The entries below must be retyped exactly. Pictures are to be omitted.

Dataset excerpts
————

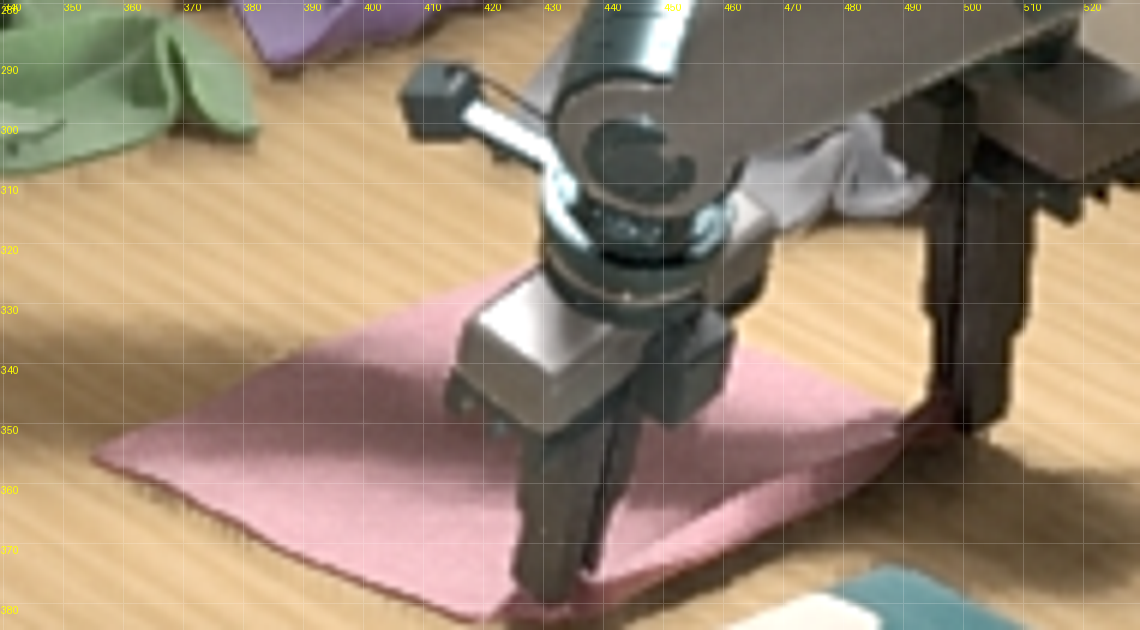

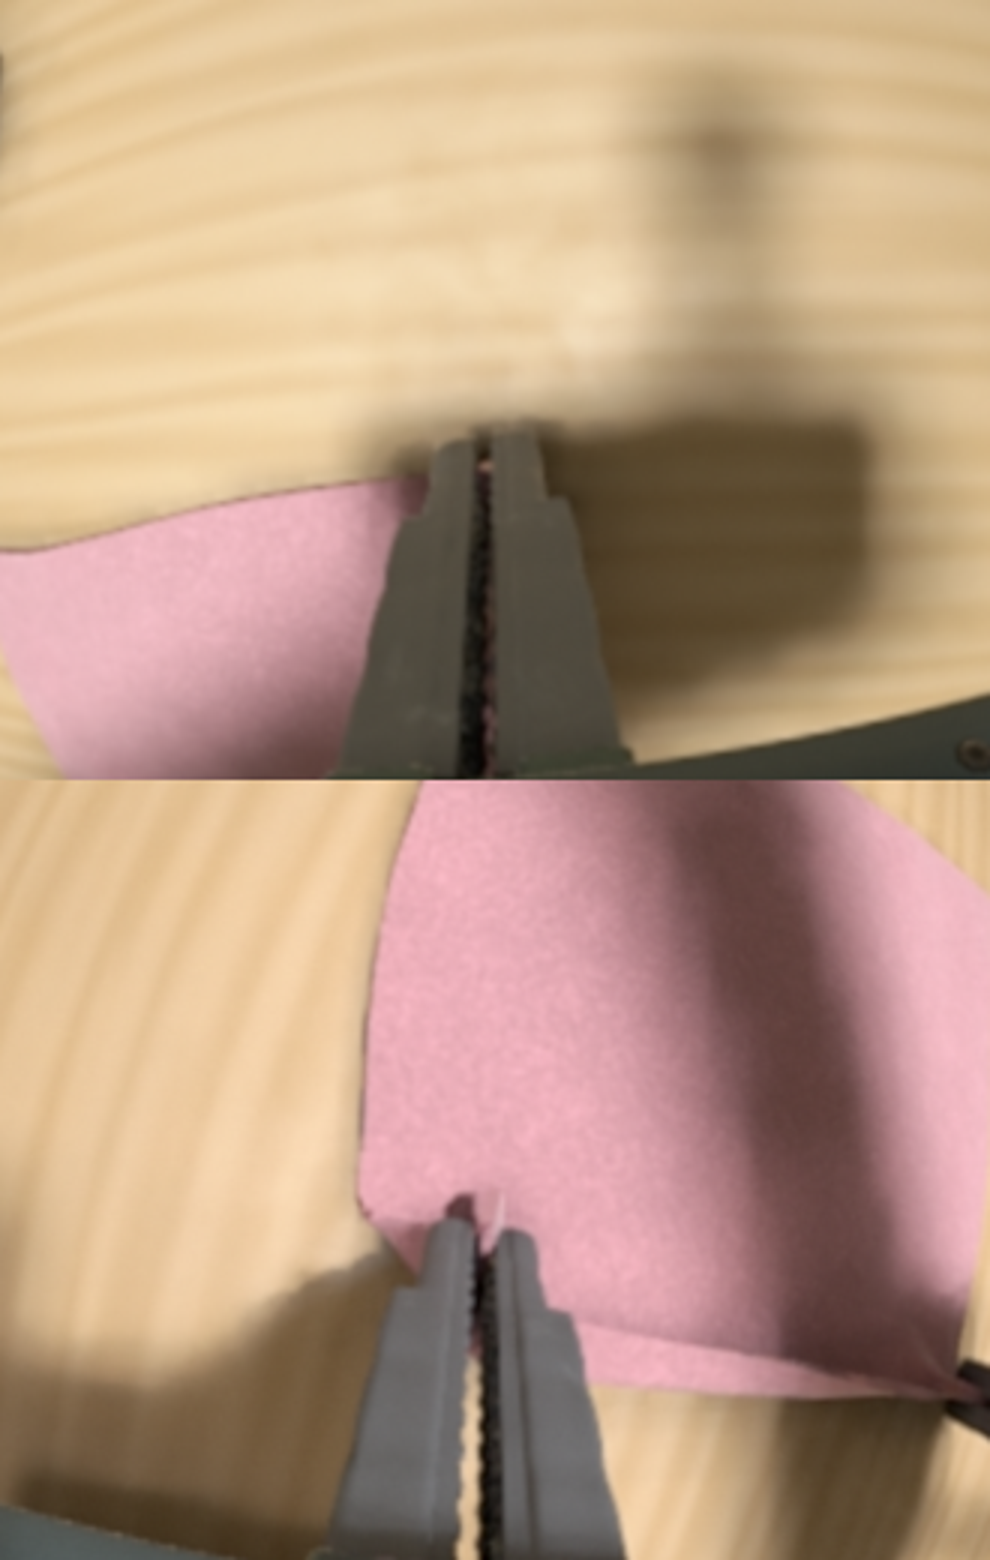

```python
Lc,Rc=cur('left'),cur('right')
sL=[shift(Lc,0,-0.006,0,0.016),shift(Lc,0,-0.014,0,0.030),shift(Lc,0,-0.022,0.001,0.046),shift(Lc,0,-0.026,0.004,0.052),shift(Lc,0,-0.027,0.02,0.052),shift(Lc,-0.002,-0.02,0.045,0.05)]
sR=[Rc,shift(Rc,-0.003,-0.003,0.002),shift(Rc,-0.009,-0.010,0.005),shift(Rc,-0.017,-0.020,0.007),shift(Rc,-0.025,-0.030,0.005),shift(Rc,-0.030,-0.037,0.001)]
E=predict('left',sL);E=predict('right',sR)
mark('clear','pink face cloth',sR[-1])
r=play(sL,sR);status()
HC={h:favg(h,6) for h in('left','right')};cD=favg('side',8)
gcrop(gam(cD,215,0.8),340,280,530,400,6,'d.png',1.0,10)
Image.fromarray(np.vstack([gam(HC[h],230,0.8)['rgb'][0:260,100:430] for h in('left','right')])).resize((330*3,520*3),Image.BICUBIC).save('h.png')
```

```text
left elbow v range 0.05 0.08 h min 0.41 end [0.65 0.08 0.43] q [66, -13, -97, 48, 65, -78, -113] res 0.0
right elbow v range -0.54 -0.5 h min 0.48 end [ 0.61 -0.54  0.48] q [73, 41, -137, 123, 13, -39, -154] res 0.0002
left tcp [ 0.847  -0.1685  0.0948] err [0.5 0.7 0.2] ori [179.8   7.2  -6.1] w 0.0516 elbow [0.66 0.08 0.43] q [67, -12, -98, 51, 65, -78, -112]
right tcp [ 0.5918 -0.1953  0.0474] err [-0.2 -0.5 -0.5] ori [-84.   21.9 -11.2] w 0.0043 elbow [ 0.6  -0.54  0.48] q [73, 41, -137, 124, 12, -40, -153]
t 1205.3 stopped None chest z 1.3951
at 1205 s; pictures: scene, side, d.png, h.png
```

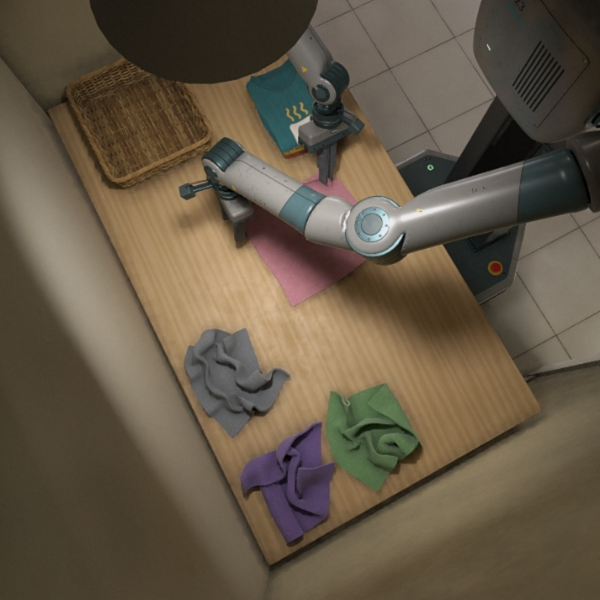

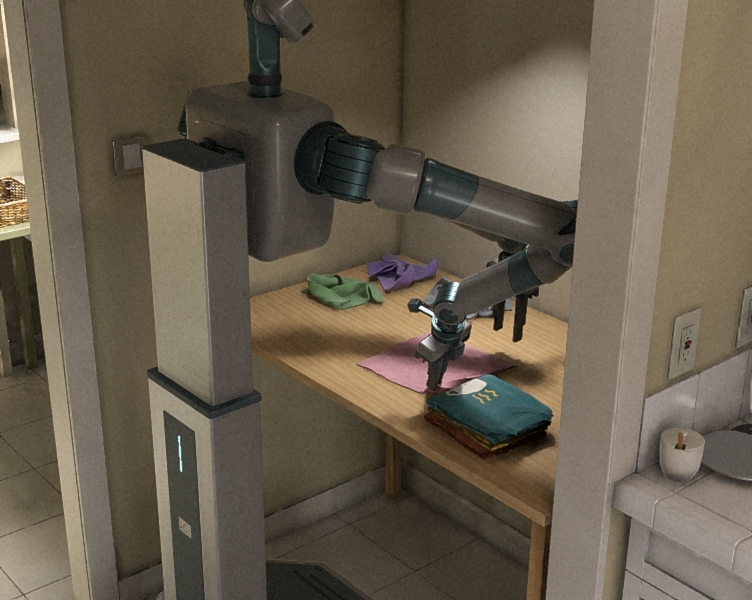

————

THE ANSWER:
```python
Lc,Rc=cur('left'),cur('right')
sL=[shift(Lc,0,-0.006,0,0.016),shift(Lc,0,-0.014,0,0.030),shift(Lc,0,-0.022,0.001,0.046),shift(Lc,0,-0.026,0.004,0.052),shift(Lc,0,-0.027,0.02,0.052),shift(Lc,-0.002,-0.02,0.045,0.05)]
sR=[Rc,shift(Rc,-0.003,-0.003,0.002),shift(Rc,-0.009,-0.010,0.005),shift(Rc,-0.017,-0.020,0.007),shift(Rc,-0.025,-0.030,0.005),shift(Rc,-0.030,-0.037,0.001)]
E=predict('left',sL);E=predict('right',sR)
mark('clear','pink face cloth',sR[-1])
r=play(sL,sR);status()
HC={h:favg(h,6) for h in('left','right')};cD=favg('side',8)
gcrop(gam(cD,215,0.8),340,280,530,400,6,'d.png',1.0,10)
Image.fromarray(np.vstack([gam(HC[h],230,0.8)['rgb'][0:260,100:430] for h in('left','right')])).resize((330*3,520*3),Image.BICUBIC).save('h.png')
```

```text
left elbow v range 0.05 0.08 h min 0.41 end [0.65 0.08 0.43] q [66, -13, -97, 48, 65, -78, -113] res 0.0
right elbow v range -0.54 -0.5 h min 0.48 end [ 0.61 -0.54  0.48] q [73, 41, -137, 123, 13, -39, -154] res 0.0002
left tcp [ 0.847  -0.1685  0.0948] err [0.5 0.7 0.2] ori [179.8   7.2  -6.1] w 0.0516 elbow [0.66 0.08 0.43] q [67, -12, -98, 51, 65, -78, -112]
right tcp [ 0.5918 -0.1953  0.0474] err [-0.2 -0.5 -0.5] ori [-84.   21.9 -11.2] w 0.0043 elbow [ 0.6  -0.54  0.48] q [73, 41, -137, 124, 12, -40, -153]
t 1205.3 stopped None chest z 1.3951
at 1205 s; pictures: scene, side, d.png, h.png
```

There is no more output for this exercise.